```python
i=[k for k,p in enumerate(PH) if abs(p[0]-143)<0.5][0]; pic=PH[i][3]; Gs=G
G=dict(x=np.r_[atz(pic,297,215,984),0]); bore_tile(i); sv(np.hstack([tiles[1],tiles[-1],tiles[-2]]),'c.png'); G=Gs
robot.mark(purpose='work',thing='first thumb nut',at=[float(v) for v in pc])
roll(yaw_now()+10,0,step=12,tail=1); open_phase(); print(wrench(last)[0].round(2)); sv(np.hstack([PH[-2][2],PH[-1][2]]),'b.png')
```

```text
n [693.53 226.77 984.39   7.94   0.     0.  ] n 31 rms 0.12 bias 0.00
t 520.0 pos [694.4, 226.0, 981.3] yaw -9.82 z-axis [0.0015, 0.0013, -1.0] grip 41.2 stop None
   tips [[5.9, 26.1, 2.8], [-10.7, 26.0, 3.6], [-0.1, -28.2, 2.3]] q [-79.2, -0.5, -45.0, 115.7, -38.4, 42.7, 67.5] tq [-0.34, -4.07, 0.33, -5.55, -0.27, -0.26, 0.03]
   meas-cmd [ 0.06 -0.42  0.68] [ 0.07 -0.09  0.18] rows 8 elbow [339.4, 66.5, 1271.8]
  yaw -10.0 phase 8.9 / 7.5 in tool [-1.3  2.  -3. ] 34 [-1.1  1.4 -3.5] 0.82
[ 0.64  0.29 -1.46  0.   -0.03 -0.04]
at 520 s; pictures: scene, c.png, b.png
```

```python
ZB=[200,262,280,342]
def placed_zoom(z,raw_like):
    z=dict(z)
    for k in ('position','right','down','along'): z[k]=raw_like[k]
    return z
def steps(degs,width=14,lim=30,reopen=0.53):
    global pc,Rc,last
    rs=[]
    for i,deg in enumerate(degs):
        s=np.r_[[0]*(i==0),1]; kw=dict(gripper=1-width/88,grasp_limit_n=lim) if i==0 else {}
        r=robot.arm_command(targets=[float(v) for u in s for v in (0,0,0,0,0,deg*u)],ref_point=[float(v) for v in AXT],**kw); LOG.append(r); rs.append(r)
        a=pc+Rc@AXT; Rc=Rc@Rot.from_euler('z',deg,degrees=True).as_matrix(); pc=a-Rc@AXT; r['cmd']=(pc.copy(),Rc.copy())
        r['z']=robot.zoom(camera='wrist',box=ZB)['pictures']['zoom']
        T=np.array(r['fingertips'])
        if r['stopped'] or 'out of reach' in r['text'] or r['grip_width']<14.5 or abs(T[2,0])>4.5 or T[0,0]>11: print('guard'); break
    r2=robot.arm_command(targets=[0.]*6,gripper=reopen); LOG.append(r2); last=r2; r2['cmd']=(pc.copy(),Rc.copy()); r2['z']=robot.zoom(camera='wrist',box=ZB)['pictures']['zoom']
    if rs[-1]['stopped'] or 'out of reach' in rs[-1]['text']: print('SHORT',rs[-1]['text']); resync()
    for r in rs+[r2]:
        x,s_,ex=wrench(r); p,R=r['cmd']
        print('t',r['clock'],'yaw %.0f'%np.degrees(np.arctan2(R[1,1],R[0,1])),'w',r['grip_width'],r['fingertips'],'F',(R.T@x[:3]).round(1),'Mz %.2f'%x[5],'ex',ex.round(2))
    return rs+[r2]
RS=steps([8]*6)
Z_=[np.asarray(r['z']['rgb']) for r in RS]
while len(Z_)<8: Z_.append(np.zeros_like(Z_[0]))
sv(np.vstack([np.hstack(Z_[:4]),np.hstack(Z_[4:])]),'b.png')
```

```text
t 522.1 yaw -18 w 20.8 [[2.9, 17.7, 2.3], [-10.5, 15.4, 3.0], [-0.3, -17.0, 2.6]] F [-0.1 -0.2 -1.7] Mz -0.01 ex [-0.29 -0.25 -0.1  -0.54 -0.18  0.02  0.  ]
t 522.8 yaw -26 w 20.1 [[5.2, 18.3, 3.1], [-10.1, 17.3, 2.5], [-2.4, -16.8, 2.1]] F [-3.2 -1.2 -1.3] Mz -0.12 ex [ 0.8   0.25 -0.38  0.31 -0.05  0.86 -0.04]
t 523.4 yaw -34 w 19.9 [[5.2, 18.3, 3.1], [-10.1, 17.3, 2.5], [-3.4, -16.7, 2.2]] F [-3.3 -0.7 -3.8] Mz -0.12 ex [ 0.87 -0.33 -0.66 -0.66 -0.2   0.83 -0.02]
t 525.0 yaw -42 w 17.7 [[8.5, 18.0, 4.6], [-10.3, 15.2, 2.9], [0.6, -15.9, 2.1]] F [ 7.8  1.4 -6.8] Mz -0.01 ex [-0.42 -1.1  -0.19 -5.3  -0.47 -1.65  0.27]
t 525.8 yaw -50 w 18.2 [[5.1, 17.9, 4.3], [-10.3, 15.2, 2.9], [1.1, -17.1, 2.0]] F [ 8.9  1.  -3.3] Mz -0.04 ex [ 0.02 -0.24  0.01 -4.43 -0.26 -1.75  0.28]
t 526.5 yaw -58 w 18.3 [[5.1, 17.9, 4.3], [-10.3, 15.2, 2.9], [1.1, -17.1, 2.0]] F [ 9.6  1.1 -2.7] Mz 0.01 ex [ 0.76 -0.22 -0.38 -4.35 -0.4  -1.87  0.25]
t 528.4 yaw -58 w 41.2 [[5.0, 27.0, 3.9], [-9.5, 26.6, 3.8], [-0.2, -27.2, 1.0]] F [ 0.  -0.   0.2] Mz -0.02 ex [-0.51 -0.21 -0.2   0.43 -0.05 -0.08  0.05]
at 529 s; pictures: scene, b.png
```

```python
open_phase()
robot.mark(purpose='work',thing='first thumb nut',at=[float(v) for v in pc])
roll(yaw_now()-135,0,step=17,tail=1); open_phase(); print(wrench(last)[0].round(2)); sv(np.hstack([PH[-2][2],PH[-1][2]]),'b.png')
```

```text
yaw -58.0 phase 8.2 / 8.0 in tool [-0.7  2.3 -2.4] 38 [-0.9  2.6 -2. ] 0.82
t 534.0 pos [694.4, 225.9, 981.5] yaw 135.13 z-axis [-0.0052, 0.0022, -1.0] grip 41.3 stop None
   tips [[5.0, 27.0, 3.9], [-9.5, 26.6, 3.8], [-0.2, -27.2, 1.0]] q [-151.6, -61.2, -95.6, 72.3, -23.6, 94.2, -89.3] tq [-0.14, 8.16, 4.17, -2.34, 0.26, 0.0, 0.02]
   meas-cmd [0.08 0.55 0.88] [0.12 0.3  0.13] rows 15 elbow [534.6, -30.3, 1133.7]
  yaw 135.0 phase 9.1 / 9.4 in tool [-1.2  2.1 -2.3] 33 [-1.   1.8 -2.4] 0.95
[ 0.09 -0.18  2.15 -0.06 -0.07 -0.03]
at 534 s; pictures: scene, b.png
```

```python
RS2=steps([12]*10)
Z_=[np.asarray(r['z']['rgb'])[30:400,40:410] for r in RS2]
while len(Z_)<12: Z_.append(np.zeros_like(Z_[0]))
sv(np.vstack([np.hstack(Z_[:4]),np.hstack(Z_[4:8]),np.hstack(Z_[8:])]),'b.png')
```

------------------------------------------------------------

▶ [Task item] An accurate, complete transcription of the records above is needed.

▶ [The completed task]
```python
i=[k for k,p in enumerate(PH) if abs(p[0]-143)<0.5][0]; pic=PH[i][3]; Gs=G
G=dict(x=np.r_[atz(pic,297,215,984),0]); bore_tile(i); sv(np.hstack([tiles[1],tiles[-1],tiles[-2]]),'c.png'); G=Gs
robot.mark(purpose='work',thing='first thumb nut',at=[float(v) for v in pc])
roll(yaw_now()+10,0,step=12,tail=1); open_phase(); print(wrench(last)[0].round(2)); sv(np.hstack([PH[-2][2],PH[-1][2]]),'b.png')
```

```text
n [693.53 226.77 984.39   7.94   0.     0.  ] n 31 rms 0.12 bias 0.00
t 520.0 pos [694.4, 226.0, 981.3] yaw -9.82 z-axis [0.0015, 0.0013, -1.0] grip 41.2 stop None
   tips [[5.9, 26.1, 2.8], [-10.7, 26.0, 3.6], [-0.1, -28.2, 2.3]] q [-79.2, -0.5, -45.0, 115.7, -38.4, 42.7, 67.5] tq [-0.34, -4.07, 0.33, -5.55, -0.27, -0.26, 0.03]
   meas-cmd [ 0.06 -0.42  0.68] [ 0.07 -0.09  0.18] rows 8 elbow [339.4, 66.5, 1271.8]
  yaw -10.0 phase 8.9 / 7.5 in tool [-1.3  2.  -3. ] 34 [-1.1  1.4 -3.5] 0.82
[ 0.64  0.29 -1.46  0.   -0.03 -0.04]
at 520 s; pictures: scene, c.png, b.png
```

```python
ZB=[200,262,280,342]
def placed_zoom(z,raw_like):
    z=dict(z)
    for k in ('position','right','down','along'): z[k]=raw_like[k]
    return z
def steps(degs,width=14,lim=30,reopen=0.53):
    global pc,Rc,last
    rs=[]
    for i,deg in enumerate(degs):
        s=np.r_[[0]*(i==0),1]; kw=dict(gripper=1-width/88,grasp_limit_n=lim) if i==0 else {}
        r=robot.arm_command(targets=[float(v) for u in s for v in (0,0,0,0,0,deg*u)],ref_point=[float(v) for v in AXT],**kw); LOG.append(r); rs.append(r)
        a=pc+Rc@AXT; Rc=Rc@Rot.from_euler('z',deg,degrees=True).as_matrix(); pc=a-Rc@AXT; r['cmd']=(pc.copy(),Rc.copy())
        r['z']=robot.zoom(camera='wrist',box=ZB)['pictures']['zoom']
        T=np.array(r['fingertips'])
        if r['stopped'] or 'out of reach' in r['text'] or r['grip_width']<14.5 or abs(T[2,0])>4.5 or T[0,0]>11: print('guard'); break
    r2=robot.arm_command(targets=[0.]*6,gripper=reopen); LOG.append(r2); last=r2; r2['cmd']=(pc.copy(),Rc.copy()); r2['z']=robot.zoom(camera='wrist',box=ZB)['pictures']['zoom']
    if rs[-1]['stopped'] or 'out of reach' in rs[-1]['text']: print('SHORT',rs[-1]['text']); resync()
    for r in rs+[r2]:
        x,s_,ex=wrench(r); p,R=r['cmd']
        print('t',r['clock'],'yaw %.0f'%np.degrees(np.arctan2(R[1,1],R[0,1])),'w',r['grip_width'],r['fingertips'],'F',(R.T@x[:3]).round(1),'Mz %.2f'%x[5],'ex',ex.round(2))
    return rs+[r2]
RS=steps([8]*6)
Z_=[np.asarray(r['z']['rgb']) for r in RS]
while len(Z_)<8: Z_.append(np.zeros_like(Z_[0]))
sv(np.vstack([np.hstack(Z_[:4]),np.hstack(Z_[4:])]),'b.png')
```

```text
t 522.1 yaw -18 w 20.8 [[2.9, 17.7, 2.3], [-10.5, 15.4, 3.0], [-0.3, -17.0, 2.6]] F [-0.1 -0.2 -1.7] Mz -0.01 ex [-0.29 -0.25 -0.1  -0.54 -0.18  0.02  0.  ]
t 522.8 yaw -26 w 20.1 [[5.2, 18.3, 3.1], [-10.1, 17.3, 2.5], [-2.4, -16.8, 2.1]] F [-3.2 -1.2 -1.3] Mz -0.12 ex [ 0.8   0.25 -0.38  0.31 -0.05  0.86 -0.04]
t 523.4 yaw -34 w 19.9 [[5.2, 18.3, 3.1], [-10.1, 17.3, 2.5], [-3.4, -16.7, 2.2]] F [-3.3 -0.7 -3.8] Mz -0.12 ex [ 0.87 -0.33 -0.66 -0.66 -0.2   0.83 -0.02]
t 525.0 yaw -42 w 17.7 [[8.5, 18.0, 4.6], [-10.3, 15.2, 2.9], [0.6, -15.9, 2.1]] F [ 7.8  1.4 -6.8] Mz -0.01 ex [-0.42 -1.1  -0.19 -5.3  -0.47 -1.65  0.27]
t 525.8 yaw -50 w 18.2 [[5.1, 17.9, 4.3], [-10.3, 15.2, 2.9], [1.1, -17.1, 2.0]] F [ 8.9  1.  -3.3] Mz -0.04 ex [ 0.02 -0.24  0.01 -4.43 -0.26 -1.75  0.28]
t 526.5 yaw -58 w 18.3 [[5.1, 17.9, 4.3], [-10.3, 15.2, 2.9], [1.1, -17.1, 2.0]] F [ 9.6  1.1 -2.7] Mz 0.01 ex [ 0.76 -0.22 -0.38 -4.35 -0.4  -1.87  0.25]
t 528.4 yaw -58 w 41.2 [[5.0, 27.0, 3.9], [-9.5, 26.6, 3.8], [-0.2, -27.2, 1.0]] F [ 0.  -0.   0.2] Mz -0.02 ex [-0.51 -0.21 -0.2   0.43 -0.05 -0.08  0.05]
at 529 s; pictures: scene, b.png
```

```python
open_phase()
robot.mark(purpose='work',thing='first thumb nut',at=[float(v) for v in pc])
roll(yaw_now()-135,0,step=17,tail=1); open_phase(); print(wrench(last)[0].round(2)); sv(np.hstack([PH[-2][2],PH[-1][2]]),'b.png')
```

```text
yaw -58.0 phase 8.2 / 8.0 in tool [-0.7  2.3 -2.4] 38 [-0.9  2.6 -2. ] 0.82
t 534.0 pos [694.4, 225.9, 981.5] yaw 135.13 z-axis [-0.0052, 0.0022, -1.0] grip 41.3 stop None
   tips [[5.0, 27.0, 3.9], [-9.5, 26.6, 3.8], [-0.2, -27.2, 1.0]] q [-151.6, -61.2, -95.6, 72.3, -23.6, 94.2, -89.3] tq [-0.14, 8.16, 4.17, -2.34, 0.26, 0.0, 0.02]
   meas-cmd [0.08 0.55 0.88] [0.12 0.3  0.13] rows 15 elbow [534.6, -30.3, 1133.7]
  yaw 135.0 phase 9.1 / 9.4 in tool [-1.2  2.1 -2.3] 33 [-1.   1.8 -2.4] 0.95
[ 0.09 -0.18  2.15 -0.06 -0.07 -0.03]
at 534 s; pictures: scene, b.png
```

```python
RS2=steps([12]*10)
Z_=[np.asarray(r['z']['rgb'])[30:400,40:410] for r in RS2]
while len(Z_)<12: Z_.append(np.zeros_like(Z_[0]))
sv(np.vstack([np.hstack(Z_[:4]),np.hstack(Z_[4:8]),np.hstack(Z_[8:])]),'b.png')
```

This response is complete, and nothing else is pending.